Alex Gibney, the award winning director of films including Going Clear and Citizen K, has attempted to make the defining documentary on the Opioid crisis, Oxycontin, and Purdue Pharma, the maker of Oxycontin. We discussed the multi-billion dollar judgment against Purdue Pharma last year on this blog, but Alex Gibney’s new film, Crime of the Century, commits to showing the huge scale of the problem that Oxycontin and Purdue Pharma helped to create. Over a year ago, “The Pharmacist” on Netflix, told a similar story by concentrating on a few lives that were harmed by Oxycontin and the disgusting lies that were told in order to market the drug.
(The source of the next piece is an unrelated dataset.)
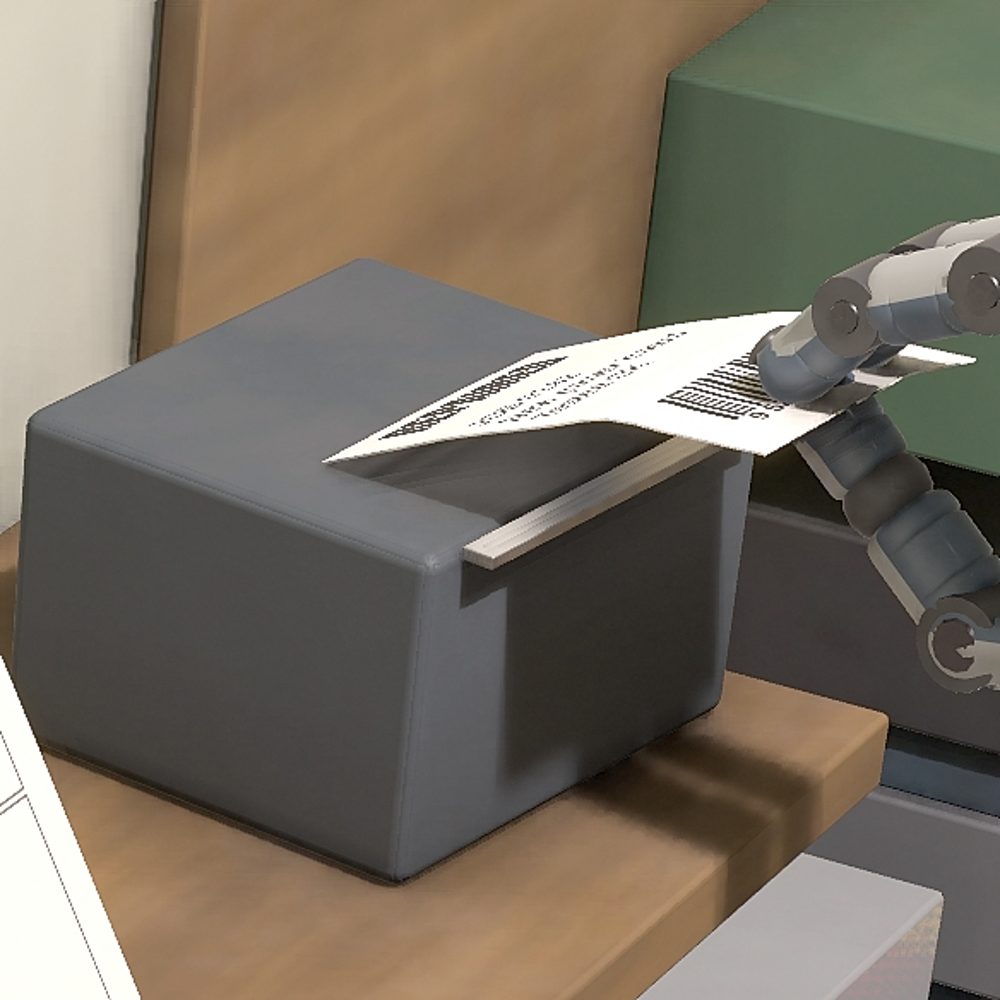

Gibney’s film seems to be more interested in showing the scale of the problem that only began with Purdue Pharma. Calling the film Crime of the Century is appropriate, because as readers of this blog know all too well, the opioid crisis has grown at an incredible rate, and become more deadly each year as doctors take peoples prescriptions away and people eventually turn to heroin and fentanyl when they have nowhere else to turn. At places like Florida Springs Wellness and Recovery Center, our treatment center in Panama City, we deal with the wreckage from the opioid crisis, and that is done by treating one person at a time for drug and alcohol use disorders.
Crime of the Century
Alex Gibney, as a skilled documentarian, correctly surmised that he needed to show the real people and lives that have been damaged and altered forever because of Oxycontin, and opioids in general. For me, the most important aspect of this story is the fact that Purdue Pharma made It possible for literally anyone in this country to become an opioid addict, including grandma and grandpa if they went to the wrong doctor. That is the key point, as addiction can touch anyone, even as people with a genetic disposition for substance use disorder or a history of trauma may be more inclined to develop an addiction faster. One thing that worries me about films like this is that through showing the damage that opioids have wrought on our society through individual people, some viewers may look at the subjects of the documentary with pity rather than truly understanding that this could have happened to them or anyone they love. Gibney does the necessary work of showing how Purdue Pharma enlisted an army of representatives and armed them with the most insidious lies imaginable. They created a powerful opioid painkiller, and they convinced many doctors to prescribe it as if it was less addictive than the hundreds of other opioids already on the market. Many even claimed it was not addictive at all. The most common patient was a person dealing with chronic pain, even though ample evidence shows that prescribing powerful opiates for chronic pain is counter productive and dangerous. Now, a United States that is just starting to come back from the pandemic must deal with streets flooded with fentanyl and deadly fentanyl derivatives, and generations of people in crisis from addiction, depression, and other mental health disorders. Crime of the Century does not tell the entire story, as the opioid crisis is too big for one documentary, but this doc is maybe the best primer for a population that desperately needs to better understand addiction.